Correction estimate: once the upward trend exhausts itself, the asset usually experiences a correction, which is measured in % of the loss from its ATH value. The past performance of the given cryptocurrency and its falls from previous ATH can provide an insight into how much correction to expect, which enables investors to carry out more precise risk management.

ATH vs ATL

The opposite of ATH is ATL, or, as you probably guessed already, the all-time low, which marks the lowest price point that a given crypto has ever reached. Just as ATH can serve as a landmark for the asset's growth and potential, ATL represents its most challenging periods.

However, even the all-time low has its utility in financial analysis. Investors and analysts often examine the ATL to understand the asset's risk and volatility, as well as to identify potential buying opportunities during market downturns. It’s important to remember, though, that just like with ATHs, ATLs provide historical data, and the golden rule of investing is that past performance is no guarantee of future results.

What was the all-time high of Bitcoin and Ethereum?

Bitcoin and Ethereum reached their all-time high in November 2021, trading at $68,789 and $4,891, respectively. At the time of writing, Ethereum is down 62% from its ATH, while Bitcoin is down 57%.
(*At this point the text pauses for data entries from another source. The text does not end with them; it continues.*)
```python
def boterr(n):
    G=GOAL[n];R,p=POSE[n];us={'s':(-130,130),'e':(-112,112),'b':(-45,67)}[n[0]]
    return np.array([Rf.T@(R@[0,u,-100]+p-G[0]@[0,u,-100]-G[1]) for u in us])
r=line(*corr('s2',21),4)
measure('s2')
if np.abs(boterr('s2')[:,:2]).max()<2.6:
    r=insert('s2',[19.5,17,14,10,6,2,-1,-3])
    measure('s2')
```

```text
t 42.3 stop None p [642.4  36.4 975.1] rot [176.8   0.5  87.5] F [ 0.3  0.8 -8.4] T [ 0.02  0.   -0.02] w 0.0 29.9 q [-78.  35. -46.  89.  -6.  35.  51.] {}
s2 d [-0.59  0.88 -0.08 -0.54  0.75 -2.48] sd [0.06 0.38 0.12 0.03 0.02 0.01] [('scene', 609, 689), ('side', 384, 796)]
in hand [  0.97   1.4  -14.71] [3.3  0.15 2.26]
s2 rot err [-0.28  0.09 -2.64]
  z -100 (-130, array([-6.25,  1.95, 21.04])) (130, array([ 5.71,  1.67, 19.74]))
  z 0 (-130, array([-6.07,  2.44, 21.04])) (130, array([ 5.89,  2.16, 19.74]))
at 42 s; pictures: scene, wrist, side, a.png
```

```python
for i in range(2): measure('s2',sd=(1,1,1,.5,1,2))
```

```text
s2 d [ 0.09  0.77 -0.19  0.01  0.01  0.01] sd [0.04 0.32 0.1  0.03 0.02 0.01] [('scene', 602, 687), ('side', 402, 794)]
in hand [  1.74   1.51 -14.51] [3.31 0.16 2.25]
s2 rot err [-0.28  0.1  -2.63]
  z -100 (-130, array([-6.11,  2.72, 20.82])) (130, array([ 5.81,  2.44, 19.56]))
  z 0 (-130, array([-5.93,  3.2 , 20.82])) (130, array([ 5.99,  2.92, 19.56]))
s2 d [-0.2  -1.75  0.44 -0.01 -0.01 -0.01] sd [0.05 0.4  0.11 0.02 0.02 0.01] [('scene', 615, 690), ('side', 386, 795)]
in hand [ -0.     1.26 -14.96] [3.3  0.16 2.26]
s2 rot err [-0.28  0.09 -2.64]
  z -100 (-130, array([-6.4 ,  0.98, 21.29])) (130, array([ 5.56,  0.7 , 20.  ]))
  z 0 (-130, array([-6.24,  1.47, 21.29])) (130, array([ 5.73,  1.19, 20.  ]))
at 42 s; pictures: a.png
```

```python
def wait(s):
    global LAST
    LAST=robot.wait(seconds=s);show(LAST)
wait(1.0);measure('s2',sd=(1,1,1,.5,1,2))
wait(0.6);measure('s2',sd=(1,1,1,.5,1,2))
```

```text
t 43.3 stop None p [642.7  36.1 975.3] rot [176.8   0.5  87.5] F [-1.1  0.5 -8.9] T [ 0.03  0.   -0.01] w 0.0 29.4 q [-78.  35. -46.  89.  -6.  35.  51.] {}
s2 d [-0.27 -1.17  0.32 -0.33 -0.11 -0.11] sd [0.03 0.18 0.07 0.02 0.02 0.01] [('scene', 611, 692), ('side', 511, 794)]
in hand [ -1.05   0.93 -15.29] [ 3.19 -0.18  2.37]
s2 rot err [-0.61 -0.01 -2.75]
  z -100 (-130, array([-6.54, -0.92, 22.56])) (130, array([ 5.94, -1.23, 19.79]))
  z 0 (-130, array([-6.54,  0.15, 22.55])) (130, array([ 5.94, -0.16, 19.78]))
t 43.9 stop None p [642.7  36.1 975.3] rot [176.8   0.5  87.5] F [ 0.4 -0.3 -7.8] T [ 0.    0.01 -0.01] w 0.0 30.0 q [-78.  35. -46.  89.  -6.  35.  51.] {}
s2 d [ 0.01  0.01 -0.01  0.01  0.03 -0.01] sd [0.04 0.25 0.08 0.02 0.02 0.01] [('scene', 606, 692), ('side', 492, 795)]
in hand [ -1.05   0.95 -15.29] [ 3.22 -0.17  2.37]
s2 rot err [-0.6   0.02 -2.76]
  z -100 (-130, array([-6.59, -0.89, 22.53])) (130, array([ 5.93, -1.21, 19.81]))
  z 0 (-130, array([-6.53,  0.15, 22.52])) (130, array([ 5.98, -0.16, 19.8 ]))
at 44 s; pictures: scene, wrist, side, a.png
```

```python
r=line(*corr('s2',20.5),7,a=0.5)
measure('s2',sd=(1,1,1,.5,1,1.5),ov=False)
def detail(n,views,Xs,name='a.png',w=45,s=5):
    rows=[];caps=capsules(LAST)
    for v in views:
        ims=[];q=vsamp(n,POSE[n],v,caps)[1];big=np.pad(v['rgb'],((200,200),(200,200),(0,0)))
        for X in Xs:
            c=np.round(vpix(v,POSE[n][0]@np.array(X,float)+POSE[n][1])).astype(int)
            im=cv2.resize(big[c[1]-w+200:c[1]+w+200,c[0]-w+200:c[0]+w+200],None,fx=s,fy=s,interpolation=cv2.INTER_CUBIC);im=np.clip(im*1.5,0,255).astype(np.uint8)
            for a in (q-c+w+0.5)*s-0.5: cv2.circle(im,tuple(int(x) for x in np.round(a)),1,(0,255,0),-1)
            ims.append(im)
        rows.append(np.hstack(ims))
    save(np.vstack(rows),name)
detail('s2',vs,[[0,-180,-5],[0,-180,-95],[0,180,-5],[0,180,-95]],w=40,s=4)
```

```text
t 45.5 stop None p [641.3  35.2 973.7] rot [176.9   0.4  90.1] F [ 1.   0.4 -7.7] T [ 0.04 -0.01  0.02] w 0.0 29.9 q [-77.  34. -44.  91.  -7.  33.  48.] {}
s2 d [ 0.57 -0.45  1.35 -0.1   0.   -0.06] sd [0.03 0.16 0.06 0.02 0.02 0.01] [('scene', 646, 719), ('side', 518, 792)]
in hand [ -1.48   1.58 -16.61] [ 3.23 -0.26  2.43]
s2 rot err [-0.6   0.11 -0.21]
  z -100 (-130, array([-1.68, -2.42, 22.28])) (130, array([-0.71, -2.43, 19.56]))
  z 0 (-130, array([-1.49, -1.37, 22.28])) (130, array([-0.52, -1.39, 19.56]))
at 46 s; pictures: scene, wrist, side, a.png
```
While such price swings would be considered extreme in stock trading, it's not uncommon for digital assets to experience corrections of more than 70%. During the bear market, altcoins can even correct up to 99%, which is definitely a thing worth keeping in mind when investing in this type of crypto.

That being said, the sharp drop from their respective all-time highs does not necessarily spell the end for Bitcoin or Ethereum. Crypto assets are notorious for their unpredictable price movements that are often influenced, among other things, by changes in market sentiment, regulatory news, macroeconomic factors, and shifts in institutional interest. For this reason, an aspiring crypto investor shouldn't focus solely on the technical analysis aspect — it's often worth paying attention to fundamentals as well.

Where to look for ATH of crypto assets?

Now, when you've got a good understanding of what is ATH and how to analyze it, you are probably wondering where you can find such data. Well, search no more, for I have brought you three reliable sources where you can check ATH and basically any data for a given cryptocurrency!

CoinMarketCap is the most-referenced price-tracking website for all assets in the ever-growing crypto industry. This platform is a go-to source for all important metrics on any given cryptocurrency, including market capitalization, sentiment leaders, best exchanges, and historical price performance.

CoinGecko is another cryptocurrency data aggregator that tracks the prices of all crypto assets across multiple exchanges. While CoinMarketCap mainly focuses on price discovery, CoinGecko offers a wider range of information, including liquidity, developer activity, and community growth.

CoinCodex is a crypto tracking platform where users can easily access and browse through detailed and accurate data and analytics on more than 15,000 crypto assets across all major centralized and decentralized exchanges, including such key metrics as 24h trading volume, market cap, sentiment, fear & greed index, and others.

Bottom line

At its core, ATH is more than just the highest price point of a certain asset — it's a versatile tool that, when used correctly, can equip traders with a more insightful understanding of market dynamics and sentiment. At the same time, a cautious investor should always keep in mind that ATH does not provide a guaranteed forecast for future performance and can be only used to make approximate estimates, since the entire crypto industry is inherently volatile and unpredictable.